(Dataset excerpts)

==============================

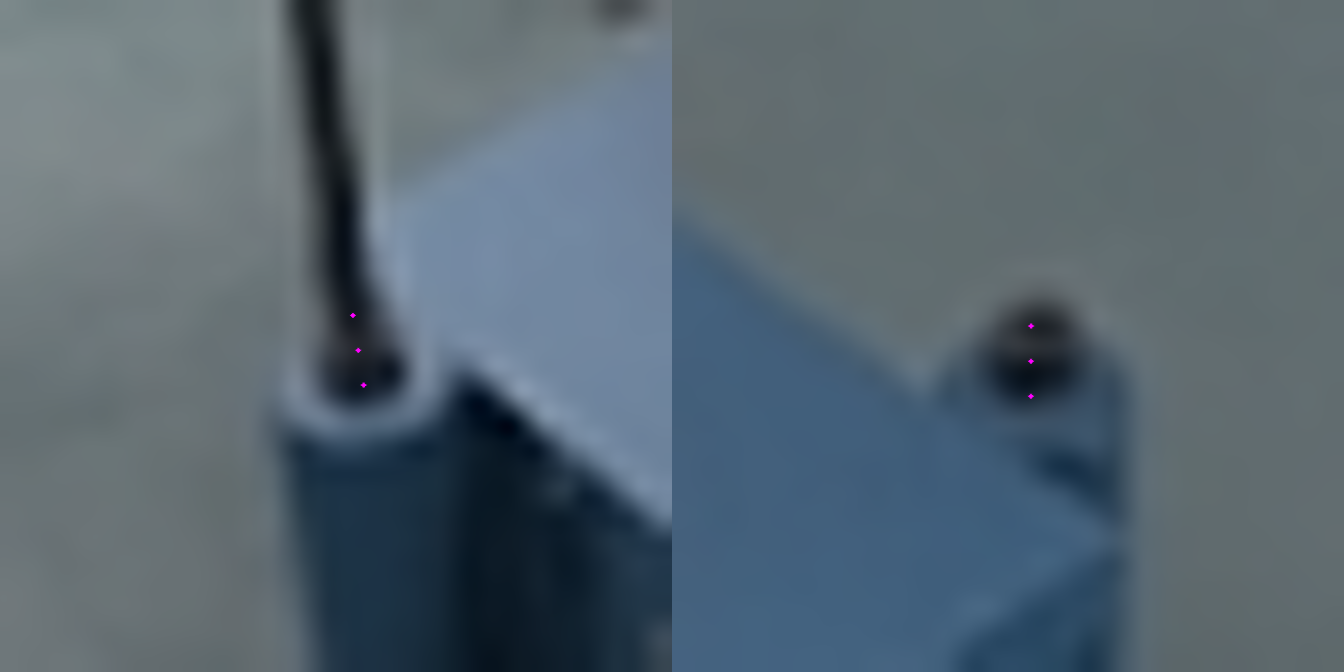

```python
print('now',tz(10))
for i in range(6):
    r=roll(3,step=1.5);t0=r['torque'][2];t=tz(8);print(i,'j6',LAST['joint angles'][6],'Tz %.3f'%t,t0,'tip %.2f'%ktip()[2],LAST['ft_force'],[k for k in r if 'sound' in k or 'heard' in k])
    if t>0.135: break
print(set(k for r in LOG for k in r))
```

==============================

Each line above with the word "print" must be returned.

print('now',tz(10))
    r=roll(3,step=1.5);t0=r['torque'][2];t=tz(8);print(i,'j6',LAST['joint angles'][6],'Tz %.3f'%t,t0,'tip %.2f'%ktip()[2],LAST['ft_force'],[k for k in r if 'sound' in k or 'heard' in k])
print(set(k for r in LOG for k in r))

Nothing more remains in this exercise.